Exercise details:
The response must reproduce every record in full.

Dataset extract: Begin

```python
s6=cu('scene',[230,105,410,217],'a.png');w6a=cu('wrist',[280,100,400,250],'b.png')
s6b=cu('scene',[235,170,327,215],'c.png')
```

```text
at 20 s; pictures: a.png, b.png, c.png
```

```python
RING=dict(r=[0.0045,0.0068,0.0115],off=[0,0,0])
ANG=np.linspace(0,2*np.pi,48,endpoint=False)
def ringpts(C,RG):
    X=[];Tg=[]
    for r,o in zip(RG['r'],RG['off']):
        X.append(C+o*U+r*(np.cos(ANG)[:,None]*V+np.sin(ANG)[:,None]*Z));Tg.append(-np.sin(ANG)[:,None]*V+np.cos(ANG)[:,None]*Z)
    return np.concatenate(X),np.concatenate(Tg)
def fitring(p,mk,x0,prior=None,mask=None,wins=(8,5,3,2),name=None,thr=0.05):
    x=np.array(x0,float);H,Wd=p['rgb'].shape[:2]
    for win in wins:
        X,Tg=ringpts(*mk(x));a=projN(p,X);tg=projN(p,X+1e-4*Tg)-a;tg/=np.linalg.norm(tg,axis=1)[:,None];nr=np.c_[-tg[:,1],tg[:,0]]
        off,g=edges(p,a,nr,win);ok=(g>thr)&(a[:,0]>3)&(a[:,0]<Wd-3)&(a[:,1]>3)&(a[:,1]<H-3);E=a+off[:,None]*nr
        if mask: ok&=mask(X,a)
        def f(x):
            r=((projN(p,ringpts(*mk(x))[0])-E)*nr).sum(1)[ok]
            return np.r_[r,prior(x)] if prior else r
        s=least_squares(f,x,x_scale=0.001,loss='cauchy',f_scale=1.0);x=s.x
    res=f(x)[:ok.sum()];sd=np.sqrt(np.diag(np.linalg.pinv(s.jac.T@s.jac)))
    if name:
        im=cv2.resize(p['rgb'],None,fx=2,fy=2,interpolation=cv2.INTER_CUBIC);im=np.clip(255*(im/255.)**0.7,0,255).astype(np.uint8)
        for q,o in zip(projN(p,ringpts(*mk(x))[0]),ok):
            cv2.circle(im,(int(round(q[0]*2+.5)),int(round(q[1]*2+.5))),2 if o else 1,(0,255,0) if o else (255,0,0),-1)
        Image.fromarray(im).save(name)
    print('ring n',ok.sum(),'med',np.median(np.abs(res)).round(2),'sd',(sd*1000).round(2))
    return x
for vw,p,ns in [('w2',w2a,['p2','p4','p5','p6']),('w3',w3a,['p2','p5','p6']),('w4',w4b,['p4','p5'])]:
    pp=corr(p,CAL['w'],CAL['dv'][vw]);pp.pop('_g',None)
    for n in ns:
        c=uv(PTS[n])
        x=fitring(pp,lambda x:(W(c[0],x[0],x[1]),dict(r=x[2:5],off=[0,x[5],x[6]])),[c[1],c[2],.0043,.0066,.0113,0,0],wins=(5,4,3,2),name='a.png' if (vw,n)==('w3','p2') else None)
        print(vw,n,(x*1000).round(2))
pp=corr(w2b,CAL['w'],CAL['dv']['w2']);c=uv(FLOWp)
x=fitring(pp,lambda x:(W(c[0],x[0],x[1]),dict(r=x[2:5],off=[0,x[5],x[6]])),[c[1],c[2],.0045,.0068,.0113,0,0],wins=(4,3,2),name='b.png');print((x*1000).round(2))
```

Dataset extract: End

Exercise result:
```python
s6=cu('scene',[230,105,410,217],'a.png');w6a=cu('wrist',[280,100,400,250],'b.png')
s6b=cu('scene',[235,170,327,215],'c.png')
```

```text
at 20 s; pictures: a.png, b.png, c.png
```

```python
RING=dict(r=[0.0045,0.0068,0.0115],off=[0,0,0])
ANG=np.linspace(0,2*np.pi,48,endpoint=False)
def ringpts(C,RG):
    X=[];Tg=[]
    for r,o in zip(RG['r'],RG['off']):
        X.append(C+o*U+r*(np.cos(ANG)[:,None]*V+np.sin(ANG)[:,None]*Z));Tg.append(-np.sin(ANG)[:,None]*V+np.cos(ANG)[:,None]*Z)
    return np.concatenate(X),np.concatenate(Tg)
def fitring(p,mk,x0,prior=None,mask=None,wins=(8,5,3,2),name=None,thr=0.05):
    x=np.array(x0,float);H,Wd=p['rgb'].shape[:2]
    for win in wins:
        X,Tg=ringpts(*mk(x));a=projN(p,X);tg=projN(p,X+1e-4*Tg)-a;tg/=np.linalg.norm(tg,axis=1)[:,None];nr=np.c_[-tg[:,1],tg[:,0]]
        off,g=edges(p,a,nr,win);ok=(g>thr)&(a[:,0]>3)&(a[:,0]<Wd-3)&(a[:,1]>3)&(a[:,1]<H-3);E=a+off[:,None]*nr
        if mask: ok&=mask(X,a)
        def f(x):
            r=((projN(p,ringpts(*mk(x))[0])-E)*nr).sum(1)[ok]
            return np.r_[r,prior(x)] if prior else r
        s=least_squares(f,x,x_scale=0.001,loss='cauchy',f_scale=1.0);x=s.x
    res=f(x)[:ok.sum()];sd=np.sqrt(np.diag(np.linalg.pinv(s.jac.T@s.jac)))
    if name:
        im=cv2.resize(p['rgb'],None,fx=2,fy=2,interpolation=cv2.INTER_CUBIC);im=np.clip(255*(im/255.)**0.7,0,255).astype(np.uint8)
        for q,o in zip(projN(p,ringpts(*mk(x))[0]),ok):
            cv2.circle(im,(int(round(q[0]*2+.5)),int(round(q[1]*2+.5))),2 if o else 1,(0,255,0) if o else (255,0,0),-1)
        Image.fromarray(im).save(name)
    print('ring n',ok.sum(),'med',np.median(np.abs(res)).round(2),'sd',(sd*1000).round(2))
    return x
for vw,p,ns in [('w2',w2a,['p2','p4','p5','p6']),('w3',w3a,['p2','p5','p6']),('w4',w4b,['p4','p5'])]:
    pp=corr(p,CAL['w'],CAL['dv'][vw]);pp.pop('_g',None)
    for n in ns:
        c=uv(PTS[n])
        x=fitring(pp,lambda x:(W(c[0],x[0],x[1]),dict(r=x[2:5],off=[0,x[5],x[6]])),[c[1],c[2],.0043,.0066,.0113,0,0],wins=(5,4,3,2),name='a.png' if (vw,n)==('w3','p2') else None)
        print(vw,n,(x*1000).round(2))
pp=corr(w2b,CAL['w'],CAL['dv']['w2']);c=uv(FLOWp)
x=fitring(pp,lambda x:(W(c[0],x[0],x[1]),dict(r=x[2:5],off=[0,x[5],x[6]])),[c[1],c[2],.0045,.0068,.0113,0,0],wins=(4,3,2),name='b.png');print((x*1000).round(2))
```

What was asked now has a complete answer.